Ходули Коле были хорошо знакомы. Ему почему-то не захотелось на самом деле ходить на ходулях по школе. И он согласился на размер больше.

― Я в них пойду до дома. Пусть нога привыкает.

В отделе одежды Коля обратил внимание на висевшую школьную форму, ему хотелось, чтобы у него она была бы необычная, непохожая на форму ребят из его класса. Он стоял и растерянно смотрел на прилавок с выложенной формой в надежде выбрать самую красивую, временами бросал взгляд на свои новые чёрные ботинки. Но выбор одежды был однообразный и небольшой. В примерочной Коля быстро натянул брюки. Оказалось, что длина брюк скрывала шнурки и новенькие ботинки.

― А так и запнуться можно, ― посмотрев на мать, произнёс Коля.

Но другого размера брюк не нашлось. Пришлось брать, какой есть. «Сгодятся на вырост», ― решил он.

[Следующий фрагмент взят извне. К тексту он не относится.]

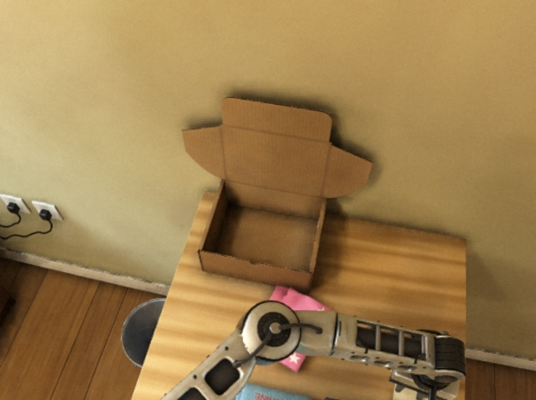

Потом только матери пришлось подшивать брюки. Зато утюжить их пришлось уже ему самому. От утюга стрелки у брюк упрямо не хотели заглаживаться и почему-то получались двойные, словно кто-то невзначай проложил по ним лыжный след. Хотя и зима была не за горами, но о ней он как-то и не думал. А впрочем, новенькая школьная форма пришлась впору. Подросший за лето Коля в ней выглядел повзрослевшим.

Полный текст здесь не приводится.